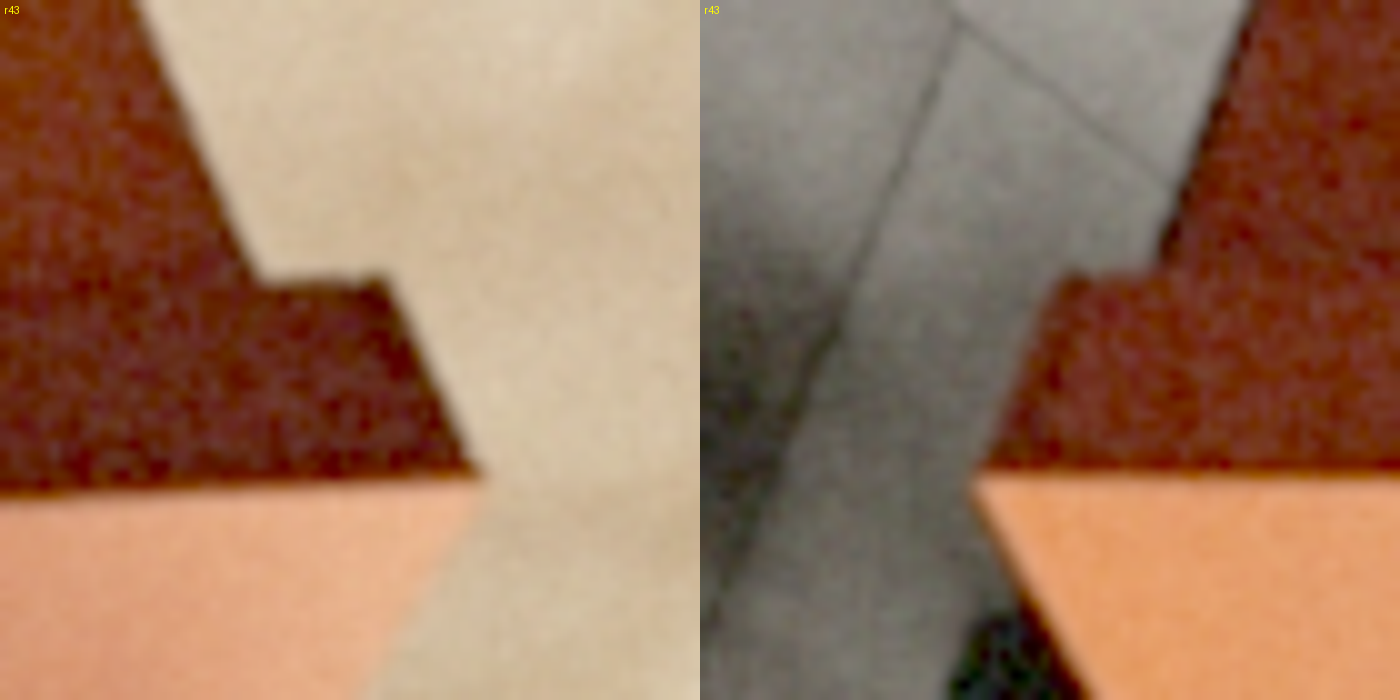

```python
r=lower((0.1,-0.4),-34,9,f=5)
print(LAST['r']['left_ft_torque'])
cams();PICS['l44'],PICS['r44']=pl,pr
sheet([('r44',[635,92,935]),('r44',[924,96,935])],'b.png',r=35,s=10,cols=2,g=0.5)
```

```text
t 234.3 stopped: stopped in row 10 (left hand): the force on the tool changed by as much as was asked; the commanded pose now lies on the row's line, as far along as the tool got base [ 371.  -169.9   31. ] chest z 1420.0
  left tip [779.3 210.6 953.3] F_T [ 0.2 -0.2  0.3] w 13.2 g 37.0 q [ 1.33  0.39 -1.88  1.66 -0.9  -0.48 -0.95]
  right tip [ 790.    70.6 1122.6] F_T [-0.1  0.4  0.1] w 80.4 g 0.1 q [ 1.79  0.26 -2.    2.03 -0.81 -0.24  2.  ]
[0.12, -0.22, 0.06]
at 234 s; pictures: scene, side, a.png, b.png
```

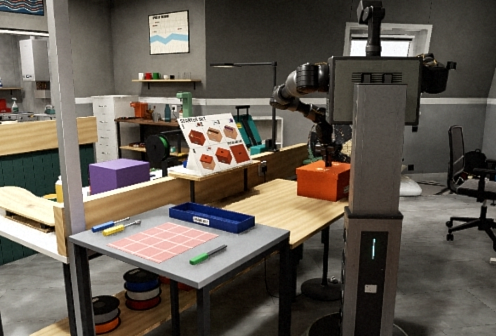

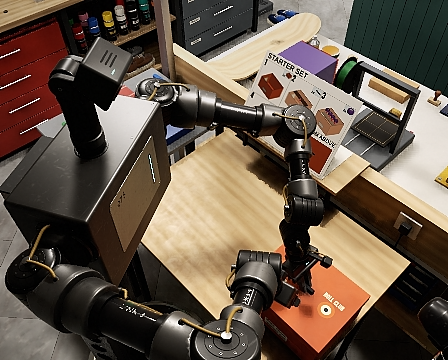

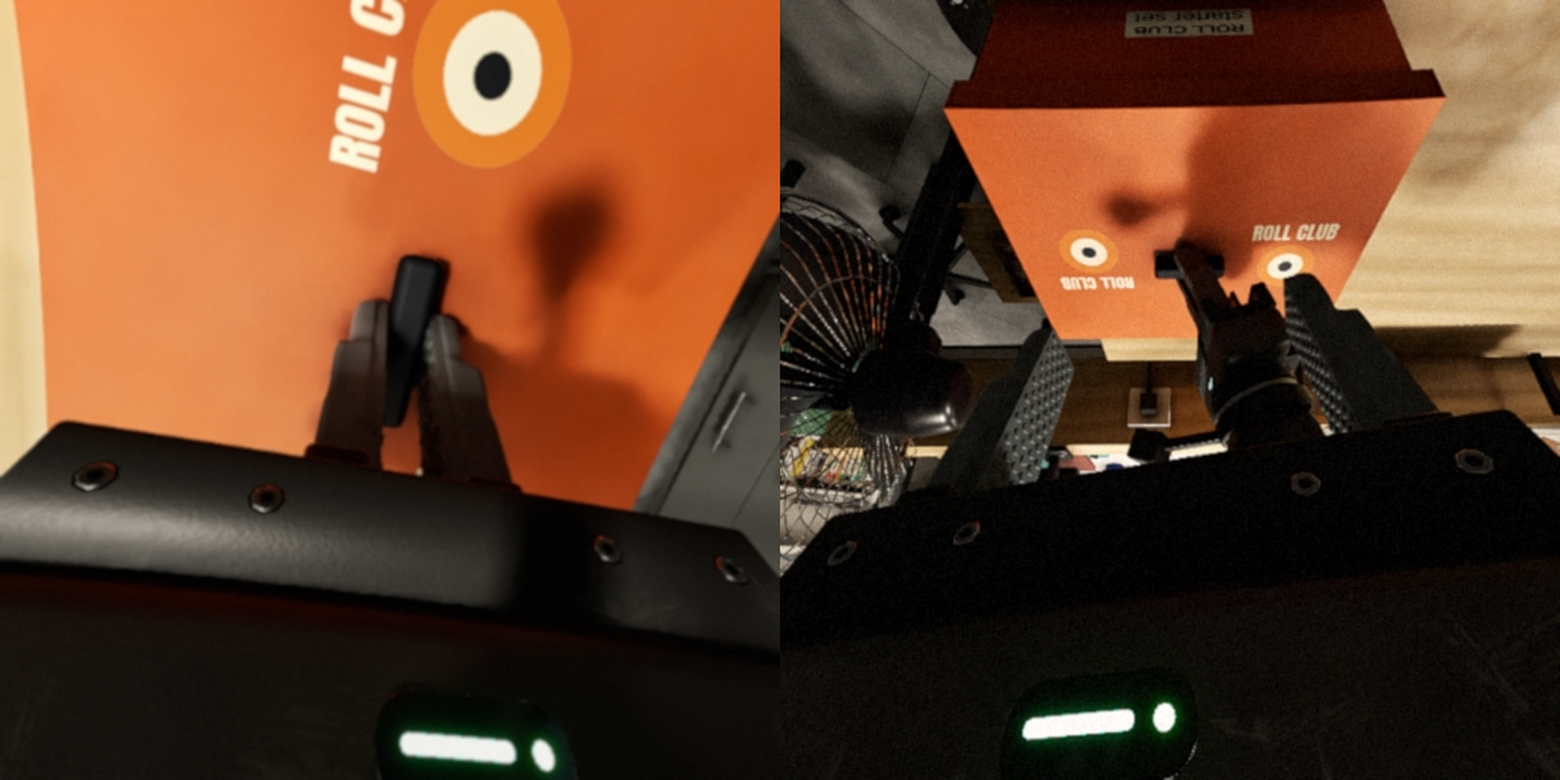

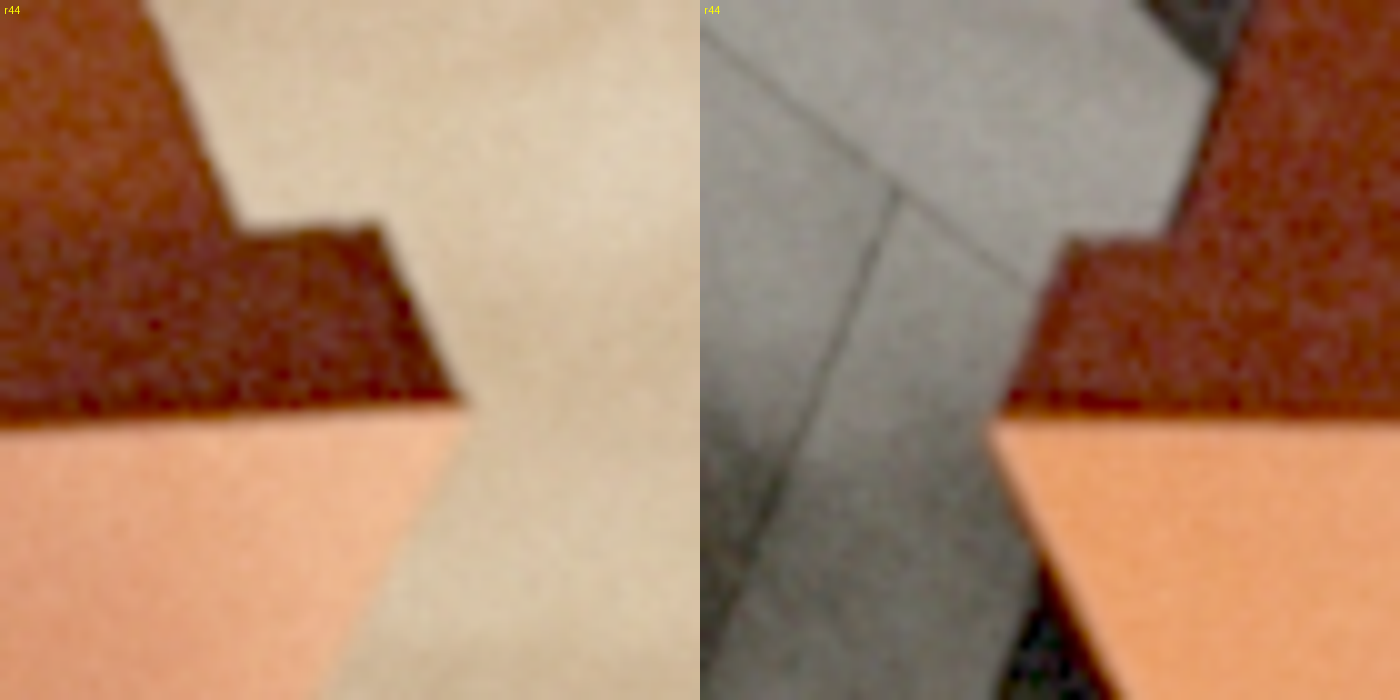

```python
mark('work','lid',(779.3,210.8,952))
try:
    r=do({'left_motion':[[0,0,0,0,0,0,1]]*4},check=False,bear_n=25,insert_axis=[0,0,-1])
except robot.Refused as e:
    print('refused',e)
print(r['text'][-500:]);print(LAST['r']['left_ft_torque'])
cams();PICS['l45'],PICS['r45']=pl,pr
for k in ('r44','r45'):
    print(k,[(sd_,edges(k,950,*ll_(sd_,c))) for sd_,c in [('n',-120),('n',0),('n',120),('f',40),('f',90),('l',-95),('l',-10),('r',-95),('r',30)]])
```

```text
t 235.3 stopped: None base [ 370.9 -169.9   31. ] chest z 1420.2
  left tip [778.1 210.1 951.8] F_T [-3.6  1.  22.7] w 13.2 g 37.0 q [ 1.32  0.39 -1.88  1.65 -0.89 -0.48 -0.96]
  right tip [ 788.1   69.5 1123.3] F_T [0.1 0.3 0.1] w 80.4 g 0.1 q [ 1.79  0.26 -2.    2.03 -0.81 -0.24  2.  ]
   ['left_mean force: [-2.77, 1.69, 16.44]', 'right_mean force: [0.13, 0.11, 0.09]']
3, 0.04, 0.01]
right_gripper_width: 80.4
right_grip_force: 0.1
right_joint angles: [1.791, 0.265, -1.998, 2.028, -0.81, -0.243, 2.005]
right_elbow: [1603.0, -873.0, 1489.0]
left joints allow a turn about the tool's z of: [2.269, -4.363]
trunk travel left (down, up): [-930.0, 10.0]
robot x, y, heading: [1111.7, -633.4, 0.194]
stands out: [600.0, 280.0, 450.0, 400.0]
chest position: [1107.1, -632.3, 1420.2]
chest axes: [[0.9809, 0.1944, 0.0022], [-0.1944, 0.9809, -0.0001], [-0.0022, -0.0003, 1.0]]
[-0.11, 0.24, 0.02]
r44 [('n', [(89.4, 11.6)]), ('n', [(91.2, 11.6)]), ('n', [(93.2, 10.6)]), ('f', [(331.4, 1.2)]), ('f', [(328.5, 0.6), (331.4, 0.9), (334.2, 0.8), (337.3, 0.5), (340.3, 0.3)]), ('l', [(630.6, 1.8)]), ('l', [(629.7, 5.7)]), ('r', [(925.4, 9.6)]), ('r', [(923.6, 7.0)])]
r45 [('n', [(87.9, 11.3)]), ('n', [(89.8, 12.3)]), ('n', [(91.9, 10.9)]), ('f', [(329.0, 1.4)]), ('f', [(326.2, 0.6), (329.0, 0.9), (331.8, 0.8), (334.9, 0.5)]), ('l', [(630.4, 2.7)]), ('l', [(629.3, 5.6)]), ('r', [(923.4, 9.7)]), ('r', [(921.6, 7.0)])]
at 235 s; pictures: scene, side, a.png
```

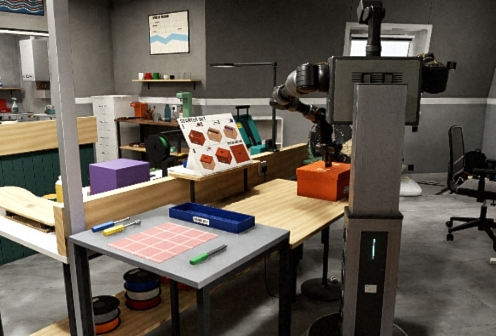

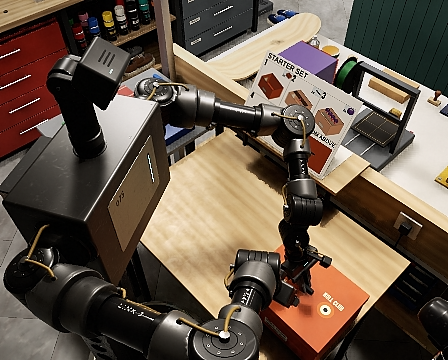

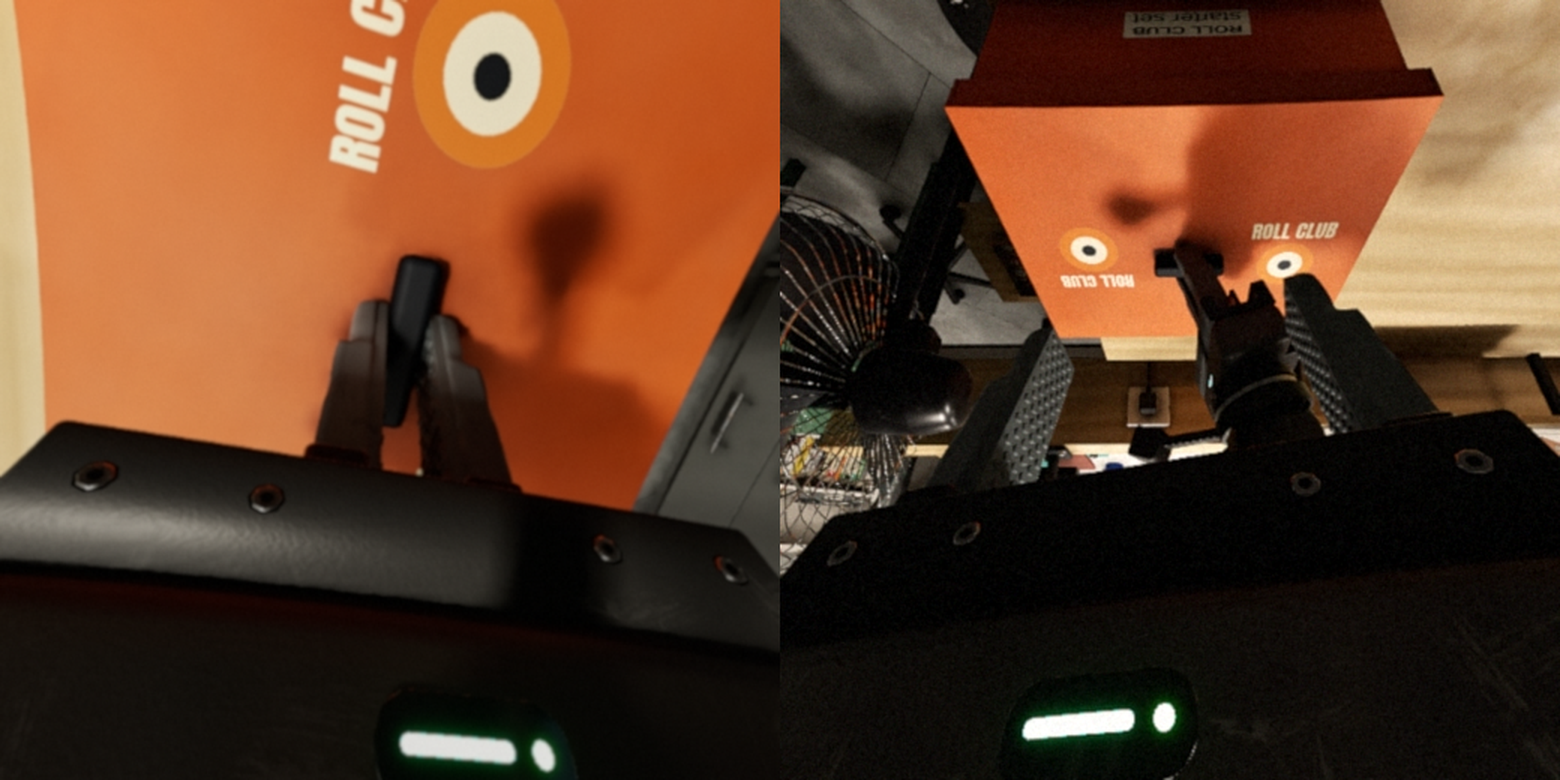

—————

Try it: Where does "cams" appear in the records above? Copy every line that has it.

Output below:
cams();PICS['l44'],PICS['r44']=pl,pr
cams();PICS['l45'],PICS['r45']=pl,pr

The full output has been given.